Government of Canada commemorates the Exclusion of Chinese Immigrants from 1923 to 1947
For 24 years, Canada enforced heavy restrictions on immigration from China through legislation commonly known as the Chinese Exclusion Act.
June 23, 2023 Ottawa, Ontario Parks Canada
Today, the Honourable Mary Ng, Minister of International Trade, Export Promotion, Small Business and Economic Development commemorated the national historic significance of the Exclusion of Chinese Immigrants by unveiling a plaque at the Senate Chamber in Ottawa, Ontario. The announcement was made on behalf of the Honourable Steven Guilbeault, Minister of Environment and Climate Change and Minister responsible for Parks Canada at the National Remembrance to Commemorate the Centenary of the Chinese Exclusion Act, coordinated by the Senate of Canada, in partnership with Action! Chinese Canadians Together.
On July 1, 1923, the Canadian government introduced a new Chinese Immigration Act, commonly known as the Chinese Exclusion Act, to stop Chinese immigration. The Act was the culmination of widespread anti-Chinese racism and policies increasing in Canada since the 19th century. Chinese Canadian men and women tried to prevent the passage of the Act and afterwards continued to lobby for its repeal.

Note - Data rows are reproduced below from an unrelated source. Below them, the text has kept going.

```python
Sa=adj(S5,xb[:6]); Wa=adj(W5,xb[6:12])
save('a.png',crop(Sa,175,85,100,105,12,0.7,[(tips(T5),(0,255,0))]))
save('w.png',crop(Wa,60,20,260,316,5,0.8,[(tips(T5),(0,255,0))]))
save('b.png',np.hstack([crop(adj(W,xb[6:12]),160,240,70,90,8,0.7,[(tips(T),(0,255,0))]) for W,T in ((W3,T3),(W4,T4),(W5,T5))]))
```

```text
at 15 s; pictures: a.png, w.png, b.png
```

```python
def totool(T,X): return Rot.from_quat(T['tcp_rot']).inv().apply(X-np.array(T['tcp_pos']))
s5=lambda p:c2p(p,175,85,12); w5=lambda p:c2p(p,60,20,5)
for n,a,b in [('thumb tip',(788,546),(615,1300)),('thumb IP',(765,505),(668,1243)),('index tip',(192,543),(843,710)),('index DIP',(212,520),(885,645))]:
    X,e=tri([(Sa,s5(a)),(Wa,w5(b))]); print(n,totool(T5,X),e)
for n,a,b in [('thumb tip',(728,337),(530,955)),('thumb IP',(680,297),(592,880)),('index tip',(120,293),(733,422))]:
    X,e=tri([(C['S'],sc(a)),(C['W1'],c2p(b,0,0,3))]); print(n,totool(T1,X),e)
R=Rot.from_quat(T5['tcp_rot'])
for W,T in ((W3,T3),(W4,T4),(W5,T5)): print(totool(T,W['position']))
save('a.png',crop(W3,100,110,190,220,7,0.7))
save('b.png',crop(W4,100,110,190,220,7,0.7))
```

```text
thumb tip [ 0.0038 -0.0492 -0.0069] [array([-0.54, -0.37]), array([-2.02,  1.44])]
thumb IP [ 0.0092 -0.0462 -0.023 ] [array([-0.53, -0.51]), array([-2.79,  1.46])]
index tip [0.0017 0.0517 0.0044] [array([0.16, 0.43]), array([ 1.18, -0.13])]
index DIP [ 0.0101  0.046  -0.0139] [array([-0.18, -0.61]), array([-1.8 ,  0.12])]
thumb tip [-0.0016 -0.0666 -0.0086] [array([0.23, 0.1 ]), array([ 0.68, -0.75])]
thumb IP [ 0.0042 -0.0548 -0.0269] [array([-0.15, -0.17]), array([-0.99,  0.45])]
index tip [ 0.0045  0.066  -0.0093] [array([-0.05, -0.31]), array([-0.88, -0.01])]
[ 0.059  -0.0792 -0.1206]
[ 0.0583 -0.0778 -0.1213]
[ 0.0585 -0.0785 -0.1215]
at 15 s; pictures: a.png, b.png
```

For almost a quarter of a century, the Chinese Exclusion Act imposed restrictions that separated families by prohibiting immigrant spouses and children from joining the predominantly male Chinese population in Canada. While the exact number is unknown, Canada allowed entry to fewer than 50 Chinese persons during the 24 years that the Act was in effect.
Significantly, this Act also required all Chinese persons living in Canada, even those born here, to register with the government and to carry certificates with photo identification, or risk fines, detainment, or deportation. This was the only time the federal government imposed such a requirement on a non-Indigenous community during peacetime. The Act was repealed on May 14, 1947.
The Government of Canada, through the Historic Sites and Monuments Board of Canada supported by Parks Canada, commemorates significant persons, places, and events that have shaped Canada. Sharing these stories helps foster understanding and reflection on the diverse histories, cultures, legacies, and realities of Canada’s past and present. The final location for the plaque will be in the new Chinese Canadian Museum in Vancouver’s Historic Chinatown.
The designation process under Parks Canada’s National Program of Historical Commemoration is largely driven by public nominations. To date, more than 2,200 designations have been made nationwide. To nominate a person, place or historic event in your community, please visit the Parks Canada website for more information: https://parks.canada.ca/culture/designation/proposer-nominate.
“On behalf of the Government of Canada, I am honoured to commemorate the national historic significance of the Exclusion of Chinese Immigrants. This plaque acknowledges the tragic injustice that Chinese Canadians suffered, while also offering an opportunity to reflect on the importance of combating anti-Asian racism today. I encourage all Canadians to learn more about the impacts of the Chinese Exclusion Act and this defining era of Canadian history as we work to continue building a Canada that is as welcoming as it is diverse.”
The Honourable Steven Guilbeault
Minister of Environment and Climate Change and Minister responsible for Parks Canada
“The Exclusion of Chinese Immigrants from 1923-1947 was a tragic era in Canadian history marked by institutionalized racism. This plaque recognises the hardships that Chinese Canadians endured under the restrictions of the Chinese Exclusion Act while also acknowledging their bravery and resilience while challenging the legislation.”
The Honourable Mary Ng,
Minister of International Trade, Export Promotion, Small Business and Economic Development
The 1923 legislation replaced the first Chinese Immigration Act of 1885, which included the various head taxes (entry taxes), among other measures to deter immigration from China.
After the Act was repealed in 1947, Chinese immigration was placed under the jurisdiction of the Immigration Act in the category of Asian immigration, more broadly. Asian immigration was limited to spouses and unmarried children aged 18 or younger of men already living in Canada. In 1955, the age restriction for dependants was increased to 25. In 1967, overt racial restrictions were removed, and the Immigration Act has continued to evolve.
After two decades of lobbying, in 2006, Chinese Canadians received an official apology from the federal government for the head taxes and the exclusion of Chinese immigrants.
Created in 1919, the Historic Sites and Monuments Board of Canada advises the Minister of Environment and Climate Change regarding the national significance of persons, places, and events that have marked Canada’s history. Together with Parks Canada, the Board ensures that subjects of national historic significance are recognized under Parks Canada’s National Program of Historical Commemoration and these important stories are shared with Canadians.
Parks Canada is committed to working with Canadians in our efforts to tell broader, more inclusive stories in the places that it manages. In support of this goal, the Framework for History and Commemoration outlines a comprehensive, and engaging approach to sharing Canada’s history through diverse perspectives, including shedding light on tragic and difficult periods of Canada’s past.